Planting season is a slow time for me and literacy classes in rural Congo. If they don’t stop altogether for those weeks, they usually slow down to maybe a review class per week to keep students from forgetting. In cities, people like following the academic calendar. So we throw a big International Literacy Day celebration in Kinshasa every year for publicity purposes and to encourage participants. This year we will celebrate 10 years of working together. We’ve got a refresher seminar for teachers planned for this weekend in Kinshasa and are working on the details for a teacher-training in Boma, a port city near the ocean.
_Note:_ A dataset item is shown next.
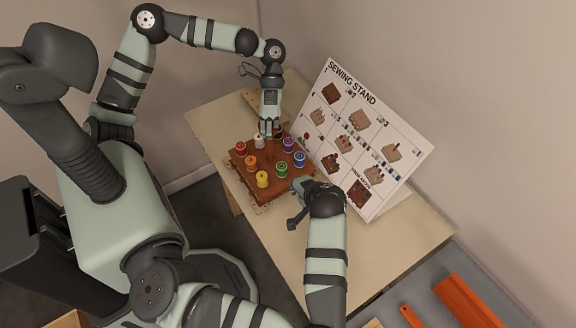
In the meantime, my hands are full preparing and selling garden seeds. In the 80s Lusekele was the main garden seed source for all of Bandundu province, and, though Center attention has moved to other things, it is remembered and people still ask for seeds from Lusekele agents. Dry season is prime time for vegetable gardens, when people can’t forage for wild greens and manioc greens get scarce and tough.
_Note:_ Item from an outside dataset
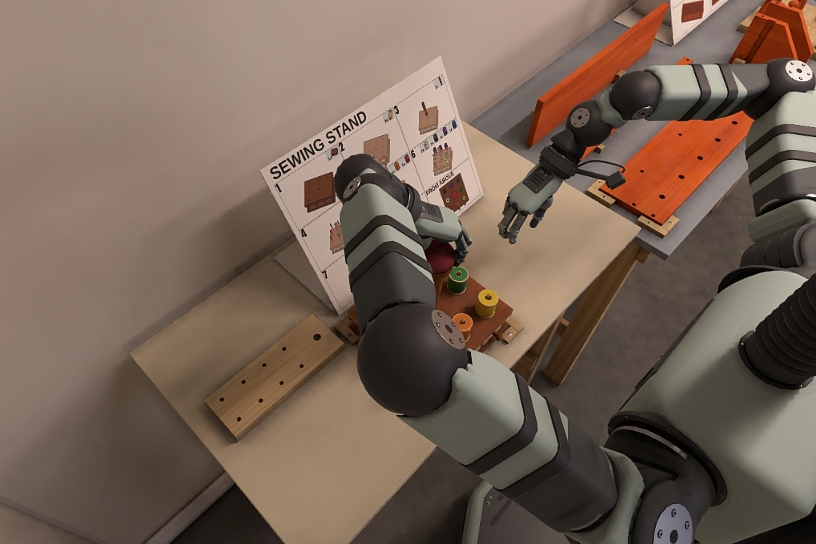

One doesn’t make much money selling seed at the prices village people are willing to buy them at (4-9 cents/ package), but I see it as a service. In the past 2 months I’ve prepared and sold somewhere around 550 packages of seeds for amaranth greens, bilolo (a popular broad-leafed green in the eggplant family), chili peppers, tomato and malabar spinach. I’ve not been able to supply requests for collard seeds, cabbage, okra, eggplant and celery seeds. In the case of celery, the seed viability in our heat and humidity is too short for unrefrigerated seeds.
My most enthusiastic customers are Vanga Hospital patients and their helpers, from all over the region. I get mobbed every time I go there. As I sell, I dispense gardening advice: prepare a special seedbed for your seeds up off the ground so that wandering chickens, goats, pigs or grasshoppers don’t kill the majority of sprouts before they get strong enough, and so that you can take better care of them.